When the author’s company experienced this dilemma, it responded by supplying the technology to manufacturers of glass, commercial window, and cladding systems. The belief is once BIPV is more widely offered by established companies, the concerns enumerated above will vanish.
To truly mainstream BIPV and net zero-energy buildings, architects and developers must design structures with solar PV from the beginning, rather than apply it as an afterthought to the structure. This will necessitate looking holistically at a new project, determining prior to commencement of construction what a building’s energy consumption will be, as well as its carbon footprint and ecological impacts. Armed with these insights and knowledge, there are increased opportunities to design and build world-class, aesthetic buildings with solar PV in their skins.
Products offering the greatest energy yield affordably and efficiently will prove to be the perennial winners in a competitive market. Reputable solar manufacturers offer 25-year warranties on power, performance, and workmanship of solar panels. Increasingly better rates of cell and panel efficiency continue to be drivers when it comes to lasting success.
The industry is on the threshold of a new era in design and construction of homes and commercial structures. There will be demand for solar-outfitted rooftops, windows, walls, and building façades, especially since many commercial buildings do not have a practical way of offsetting energy costs due to the constraints posed by limited rooftop space. Structures offer vast potential for generating clean electricity, while providing tremendous cost savings. There are significant opportunities to shift the operational power equation from energy net losses to net gains.

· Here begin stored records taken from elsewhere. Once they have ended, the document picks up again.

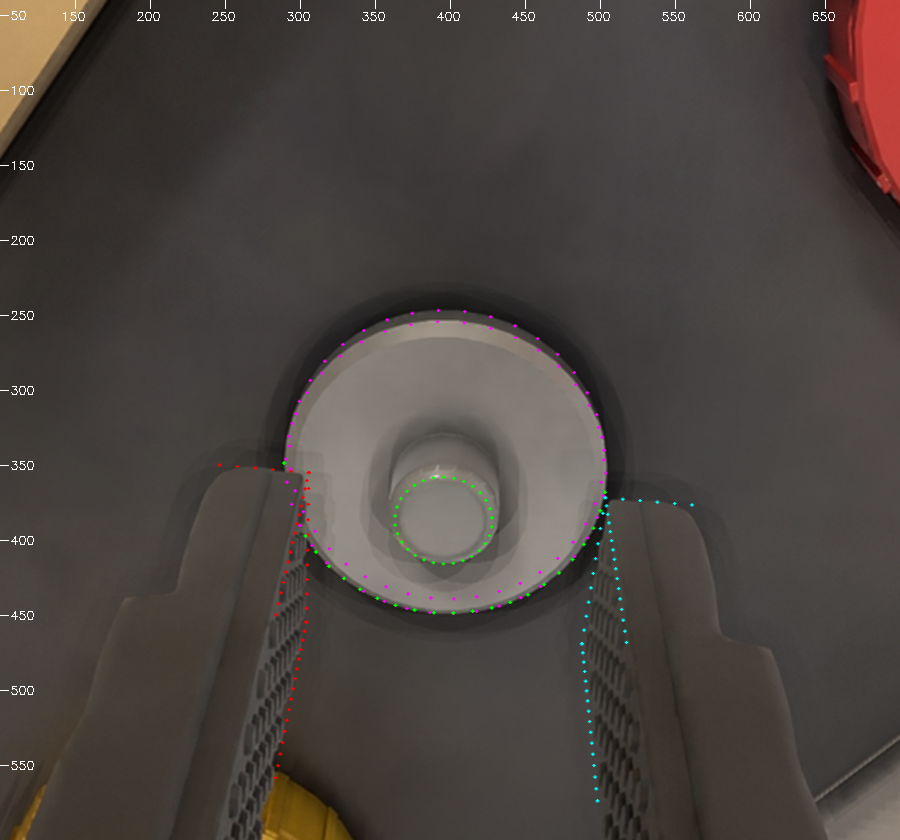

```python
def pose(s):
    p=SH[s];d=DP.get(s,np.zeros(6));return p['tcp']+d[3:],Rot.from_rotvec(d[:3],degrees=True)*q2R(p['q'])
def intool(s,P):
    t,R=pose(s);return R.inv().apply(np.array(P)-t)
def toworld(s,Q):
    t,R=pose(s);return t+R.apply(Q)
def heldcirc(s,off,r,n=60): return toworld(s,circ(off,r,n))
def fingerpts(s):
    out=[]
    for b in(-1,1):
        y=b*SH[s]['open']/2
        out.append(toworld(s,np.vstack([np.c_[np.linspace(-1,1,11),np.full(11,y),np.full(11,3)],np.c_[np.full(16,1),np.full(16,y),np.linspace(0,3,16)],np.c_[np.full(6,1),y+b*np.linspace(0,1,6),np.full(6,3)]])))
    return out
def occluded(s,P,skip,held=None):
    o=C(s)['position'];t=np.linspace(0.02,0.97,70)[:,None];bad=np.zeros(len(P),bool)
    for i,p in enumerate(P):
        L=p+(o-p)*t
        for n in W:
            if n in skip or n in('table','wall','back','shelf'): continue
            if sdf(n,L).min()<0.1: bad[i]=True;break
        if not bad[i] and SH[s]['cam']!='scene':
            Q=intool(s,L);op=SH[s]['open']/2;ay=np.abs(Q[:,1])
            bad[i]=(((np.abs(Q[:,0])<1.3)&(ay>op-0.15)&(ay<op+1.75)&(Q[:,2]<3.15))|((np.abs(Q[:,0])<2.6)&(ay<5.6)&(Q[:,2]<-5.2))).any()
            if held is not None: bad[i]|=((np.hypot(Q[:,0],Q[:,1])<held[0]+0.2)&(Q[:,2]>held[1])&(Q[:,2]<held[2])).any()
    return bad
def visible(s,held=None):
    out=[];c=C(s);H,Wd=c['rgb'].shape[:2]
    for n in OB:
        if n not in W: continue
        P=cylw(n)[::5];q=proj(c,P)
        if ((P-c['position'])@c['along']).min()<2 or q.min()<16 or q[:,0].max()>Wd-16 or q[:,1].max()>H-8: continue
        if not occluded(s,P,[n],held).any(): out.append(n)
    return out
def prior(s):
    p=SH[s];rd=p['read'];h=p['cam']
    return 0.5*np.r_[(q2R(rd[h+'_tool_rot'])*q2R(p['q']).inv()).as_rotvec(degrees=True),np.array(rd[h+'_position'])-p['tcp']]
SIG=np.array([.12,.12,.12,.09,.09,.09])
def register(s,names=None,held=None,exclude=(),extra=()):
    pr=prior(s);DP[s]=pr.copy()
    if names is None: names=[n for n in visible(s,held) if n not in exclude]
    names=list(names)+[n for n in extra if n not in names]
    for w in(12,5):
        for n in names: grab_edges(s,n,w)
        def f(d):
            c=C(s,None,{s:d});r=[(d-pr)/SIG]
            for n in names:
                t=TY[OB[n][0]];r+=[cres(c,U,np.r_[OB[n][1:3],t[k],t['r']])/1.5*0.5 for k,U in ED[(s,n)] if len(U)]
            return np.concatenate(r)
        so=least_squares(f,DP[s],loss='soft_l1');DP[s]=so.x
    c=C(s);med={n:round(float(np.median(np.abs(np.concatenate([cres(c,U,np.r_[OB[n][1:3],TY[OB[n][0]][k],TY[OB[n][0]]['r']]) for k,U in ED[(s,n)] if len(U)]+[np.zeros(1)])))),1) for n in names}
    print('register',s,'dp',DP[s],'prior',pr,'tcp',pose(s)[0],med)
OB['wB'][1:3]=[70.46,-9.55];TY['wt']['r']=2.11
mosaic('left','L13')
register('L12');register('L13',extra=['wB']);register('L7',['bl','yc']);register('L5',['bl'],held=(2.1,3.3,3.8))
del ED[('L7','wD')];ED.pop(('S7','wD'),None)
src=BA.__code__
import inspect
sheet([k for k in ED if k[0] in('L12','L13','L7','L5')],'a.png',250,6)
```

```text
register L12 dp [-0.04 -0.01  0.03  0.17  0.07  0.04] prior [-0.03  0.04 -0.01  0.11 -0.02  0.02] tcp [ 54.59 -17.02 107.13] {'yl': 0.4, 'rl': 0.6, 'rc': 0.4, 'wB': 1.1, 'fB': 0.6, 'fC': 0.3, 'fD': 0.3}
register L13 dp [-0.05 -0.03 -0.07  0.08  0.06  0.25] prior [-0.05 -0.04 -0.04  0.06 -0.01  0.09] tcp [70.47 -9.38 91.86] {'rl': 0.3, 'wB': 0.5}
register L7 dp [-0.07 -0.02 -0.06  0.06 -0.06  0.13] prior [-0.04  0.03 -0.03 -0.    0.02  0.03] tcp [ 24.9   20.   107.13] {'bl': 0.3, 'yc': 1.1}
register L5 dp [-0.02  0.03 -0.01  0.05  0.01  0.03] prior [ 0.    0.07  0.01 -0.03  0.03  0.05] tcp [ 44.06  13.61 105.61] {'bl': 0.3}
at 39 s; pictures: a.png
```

By deploying solar, developers, construction professionals, and building owners will increasingly be transforming structures into highly efficient generating assets with an aesthetically pleasing look.
Specifiers will be seeing increased demand for high-efficiency rooftop solar panels, as well as architecturally aesthetic PV embedded into structures. Undoubtedly, communities and municipalities will increasingly be requiring commercial structures that are ‘green’, and meet sustainability standards. Urban planners will be looking to specifiers for the latest in PV and energy storage technologies.
Cornell Tech’s net zero-energy campus in New York City, outfitted with PV panels, serves as an exemplar for rooftop solar power on new structures being designed and built through the United States. The new Kirin Beer facility in Yokohama, Japan, is an example of how beautiful BIPV can be deployed in a new building.
Solar innovations have the potential to drive global transformations in architecture, design, and construction to help meet the sustainability goals of today’s—and future—generations. The solar industry is geared up to respond. It promises to be an exciting time. The sky is the limit.